Selon un rapport de l'ONU paru en 2001 "Les migrations de remplacement : s'agit-il d'une solution au déclin et au vieillissement des populations ?" : résumé, rapport].

  • Le maintien des rapports de soutien potentiels (*) à leurs niveaux actuels uniquement en ayant recours une migration de remplacement semble inaccessible en raison du nombre extraordinairement important des migrants qui s'avéreraient nécessaires;

    (*) Rapport de soutien potentiel : rapport de la population d'âge actif (15-64 ans) à la population âgée (65 ans et plus) au niveau le plus élevé qu'il serait possible d'atteindre à défaut d'une migration après 1995.

  • Dans la plupart des cas, les rapports de soutien potentiels pourront être maintenus à leurs niveaux actuels en augmentant la limite supérieure de la population d'âge actif à environ 75 ans;

Nos recommandations :

  • politique de natalité ;
  • réforme de la sécurité sociale par implémentation du modèle synthétique d'allocation universelle ;
  • migrants :
    • aide émancipatrice au développement d'institutions politiques (législatif, judiciaire, exécutif) et scientifiques efficaces dans les pays d'émigration ;
    • aide aux migrants illégaux : autoriser la population à loger, nourrir et habiller des personnes en séjour illégal pour autant que cette aide soit gratuite et que les aidants soient bénévoles (PS : en Belgique des personnes ont subi des poursuites judiciaires pour avoir logé des personnes en séjour illégal) ;
    • informer clairement la population sur le statut des migrants légaux.

L'augmentation de la population en âge de travailler (par exemple suite à l'importation de main d'oeuvre) pousse-t-elle les salaires à la baisse ?
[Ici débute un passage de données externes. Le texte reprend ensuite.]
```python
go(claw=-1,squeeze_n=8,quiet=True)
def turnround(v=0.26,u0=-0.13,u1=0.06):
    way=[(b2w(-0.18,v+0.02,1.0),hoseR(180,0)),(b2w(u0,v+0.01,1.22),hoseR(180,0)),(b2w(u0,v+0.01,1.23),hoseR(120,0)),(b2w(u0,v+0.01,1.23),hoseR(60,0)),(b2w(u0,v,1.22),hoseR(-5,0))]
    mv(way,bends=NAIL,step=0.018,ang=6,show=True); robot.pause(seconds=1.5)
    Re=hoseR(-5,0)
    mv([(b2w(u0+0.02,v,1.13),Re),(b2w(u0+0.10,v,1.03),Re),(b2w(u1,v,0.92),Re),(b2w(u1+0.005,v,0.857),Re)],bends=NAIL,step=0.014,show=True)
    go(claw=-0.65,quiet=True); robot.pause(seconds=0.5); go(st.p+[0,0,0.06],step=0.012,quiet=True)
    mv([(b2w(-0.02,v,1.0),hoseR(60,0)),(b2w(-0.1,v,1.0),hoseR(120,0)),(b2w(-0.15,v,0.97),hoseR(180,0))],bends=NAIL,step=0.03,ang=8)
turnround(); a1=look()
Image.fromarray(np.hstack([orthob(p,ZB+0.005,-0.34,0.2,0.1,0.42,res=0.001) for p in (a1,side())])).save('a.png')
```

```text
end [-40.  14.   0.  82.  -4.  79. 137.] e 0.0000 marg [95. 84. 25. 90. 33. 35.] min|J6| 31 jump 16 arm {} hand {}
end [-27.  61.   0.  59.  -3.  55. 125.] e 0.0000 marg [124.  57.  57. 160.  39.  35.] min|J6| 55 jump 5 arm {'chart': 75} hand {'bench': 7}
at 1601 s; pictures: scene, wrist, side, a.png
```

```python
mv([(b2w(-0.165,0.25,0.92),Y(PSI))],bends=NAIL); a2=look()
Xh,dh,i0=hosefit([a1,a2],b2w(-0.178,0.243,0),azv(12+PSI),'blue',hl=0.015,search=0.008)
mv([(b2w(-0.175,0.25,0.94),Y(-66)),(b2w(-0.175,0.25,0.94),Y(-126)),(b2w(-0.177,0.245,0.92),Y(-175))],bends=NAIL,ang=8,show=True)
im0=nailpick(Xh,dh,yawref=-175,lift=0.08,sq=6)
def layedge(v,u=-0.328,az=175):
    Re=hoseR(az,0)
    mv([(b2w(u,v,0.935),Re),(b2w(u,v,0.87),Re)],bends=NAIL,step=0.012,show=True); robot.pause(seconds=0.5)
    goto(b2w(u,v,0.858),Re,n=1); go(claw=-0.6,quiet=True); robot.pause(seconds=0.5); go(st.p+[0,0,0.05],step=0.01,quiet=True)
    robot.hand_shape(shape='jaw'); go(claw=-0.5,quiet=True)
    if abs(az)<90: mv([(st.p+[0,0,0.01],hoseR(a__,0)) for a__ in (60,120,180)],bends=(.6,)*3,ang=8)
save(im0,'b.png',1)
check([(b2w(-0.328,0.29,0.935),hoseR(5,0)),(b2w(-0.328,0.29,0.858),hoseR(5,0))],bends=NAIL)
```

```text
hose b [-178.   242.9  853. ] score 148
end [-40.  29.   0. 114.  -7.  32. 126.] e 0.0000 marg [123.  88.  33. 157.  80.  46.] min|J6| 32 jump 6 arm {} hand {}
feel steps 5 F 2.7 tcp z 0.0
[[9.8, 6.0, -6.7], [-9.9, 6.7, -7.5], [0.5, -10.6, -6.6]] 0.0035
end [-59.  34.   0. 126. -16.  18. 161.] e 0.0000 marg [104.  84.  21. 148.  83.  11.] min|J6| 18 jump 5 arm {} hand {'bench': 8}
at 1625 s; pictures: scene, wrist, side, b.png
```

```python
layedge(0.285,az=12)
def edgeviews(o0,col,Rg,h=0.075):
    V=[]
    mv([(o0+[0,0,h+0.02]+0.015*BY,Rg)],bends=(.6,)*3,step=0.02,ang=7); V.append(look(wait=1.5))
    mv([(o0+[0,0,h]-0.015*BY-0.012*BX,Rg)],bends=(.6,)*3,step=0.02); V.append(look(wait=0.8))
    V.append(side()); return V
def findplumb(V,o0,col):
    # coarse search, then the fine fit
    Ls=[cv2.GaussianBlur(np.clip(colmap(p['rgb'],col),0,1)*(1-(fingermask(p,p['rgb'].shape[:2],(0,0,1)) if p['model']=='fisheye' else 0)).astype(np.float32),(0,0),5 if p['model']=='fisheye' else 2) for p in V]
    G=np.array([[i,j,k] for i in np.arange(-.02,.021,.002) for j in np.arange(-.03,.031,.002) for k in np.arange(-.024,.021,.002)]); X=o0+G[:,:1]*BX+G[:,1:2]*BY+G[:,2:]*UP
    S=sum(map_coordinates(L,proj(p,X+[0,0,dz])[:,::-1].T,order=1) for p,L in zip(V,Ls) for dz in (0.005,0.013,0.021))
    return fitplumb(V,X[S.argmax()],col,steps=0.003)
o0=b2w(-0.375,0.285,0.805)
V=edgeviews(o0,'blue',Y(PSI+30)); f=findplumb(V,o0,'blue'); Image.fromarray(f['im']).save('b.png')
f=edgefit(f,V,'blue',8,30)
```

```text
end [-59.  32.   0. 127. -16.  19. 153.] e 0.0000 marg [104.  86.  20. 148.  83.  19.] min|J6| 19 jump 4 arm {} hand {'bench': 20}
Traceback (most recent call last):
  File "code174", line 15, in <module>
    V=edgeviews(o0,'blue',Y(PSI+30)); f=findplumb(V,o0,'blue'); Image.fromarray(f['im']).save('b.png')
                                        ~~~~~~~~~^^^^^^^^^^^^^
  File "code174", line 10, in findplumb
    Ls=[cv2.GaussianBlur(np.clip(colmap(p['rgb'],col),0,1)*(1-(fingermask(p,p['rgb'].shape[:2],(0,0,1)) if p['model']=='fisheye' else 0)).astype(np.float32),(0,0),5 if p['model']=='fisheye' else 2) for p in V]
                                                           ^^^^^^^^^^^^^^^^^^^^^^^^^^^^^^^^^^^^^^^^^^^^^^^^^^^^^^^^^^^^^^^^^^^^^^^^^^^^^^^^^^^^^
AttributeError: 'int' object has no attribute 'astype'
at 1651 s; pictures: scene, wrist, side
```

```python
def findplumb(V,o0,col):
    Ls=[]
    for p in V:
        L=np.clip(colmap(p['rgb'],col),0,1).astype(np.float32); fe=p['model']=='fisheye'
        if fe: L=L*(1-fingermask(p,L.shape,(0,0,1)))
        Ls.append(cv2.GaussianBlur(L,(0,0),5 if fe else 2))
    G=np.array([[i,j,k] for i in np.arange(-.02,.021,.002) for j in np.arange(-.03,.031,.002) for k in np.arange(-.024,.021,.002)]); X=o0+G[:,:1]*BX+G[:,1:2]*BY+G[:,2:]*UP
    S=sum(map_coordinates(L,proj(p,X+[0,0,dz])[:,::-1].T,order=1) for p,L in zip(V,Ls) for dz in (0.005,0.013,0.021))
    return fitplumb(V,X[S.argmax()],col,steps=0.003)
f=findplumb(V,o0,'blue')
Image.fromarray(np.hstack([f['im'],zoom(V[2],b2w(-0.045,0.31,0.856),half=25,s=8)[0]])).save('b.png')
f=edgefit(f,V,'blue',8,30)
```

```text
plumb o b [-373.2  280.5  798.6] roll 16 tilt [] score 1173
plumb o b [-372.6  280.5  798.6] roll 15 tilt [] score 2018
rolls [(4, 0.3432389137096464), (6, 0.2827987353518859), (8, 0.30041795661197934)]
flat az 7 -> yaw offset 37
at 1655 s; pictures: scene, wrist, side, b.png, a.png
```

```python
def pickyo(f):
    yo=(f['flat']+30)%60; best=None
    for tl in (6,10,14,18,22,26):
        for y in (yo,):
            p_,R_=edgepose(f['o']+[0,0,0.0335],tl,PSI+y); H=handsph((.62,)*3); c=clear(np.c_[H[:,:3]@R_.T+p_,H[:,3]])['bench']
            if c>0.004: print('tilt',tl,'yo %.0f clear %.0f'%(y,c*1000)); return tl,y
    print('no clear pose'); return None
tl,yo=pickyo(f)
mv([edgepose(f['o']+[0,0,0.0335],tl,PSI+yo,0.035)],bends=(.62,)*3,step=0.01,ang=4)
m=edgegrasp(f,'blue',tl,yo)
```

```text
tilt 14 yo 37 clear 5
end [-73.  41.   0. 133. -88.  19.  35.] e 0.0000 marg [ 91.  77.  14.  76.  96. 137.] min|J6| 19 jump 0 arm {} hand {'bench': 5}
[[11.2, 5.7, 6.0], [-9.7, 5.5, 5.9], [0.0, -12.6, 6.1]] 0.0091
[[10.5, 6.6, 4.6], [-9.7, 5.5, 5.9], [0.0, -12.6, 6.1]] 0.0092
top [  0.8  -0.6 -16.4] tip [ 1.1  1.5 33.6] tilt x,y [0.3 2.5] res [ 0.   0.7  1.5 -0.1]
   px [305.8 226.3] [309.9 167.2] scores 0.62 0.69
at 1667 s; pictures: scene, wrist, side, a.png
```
Pour répondre à cette question il faut comparer l'effet sur l'offre de travail, et l'effet sur la demande de biens & services :

  1. à court terme la concurrence accrue sur le marché du travail pousse les salaires à la baisse (ceteris paribus) ;
  2. à moyen terme deux dynamiques opposées sont alors possibles :
    • dynamique négative : la baisse des salaires n'est pas compensée par une baisse suffisante du chômage (par exemple en raison de délocalisations d'entreprises privées à l'étranger, ou de la robotisation, ou d'investissements insuffisants en infrastructures, ...) ⇒ baisse de la demande de biens & services par les ménages ⇒ baisse de la demande de travail par les entreprises ⇒ ... ;
    • dynamique positive : la baisse des salaires est compensée par une baisse suffisante du chômage ⇒ hausse de la demande de biens & services par les ménages ⇒ hausse de la demande de travail par les entreprises ⇒ ...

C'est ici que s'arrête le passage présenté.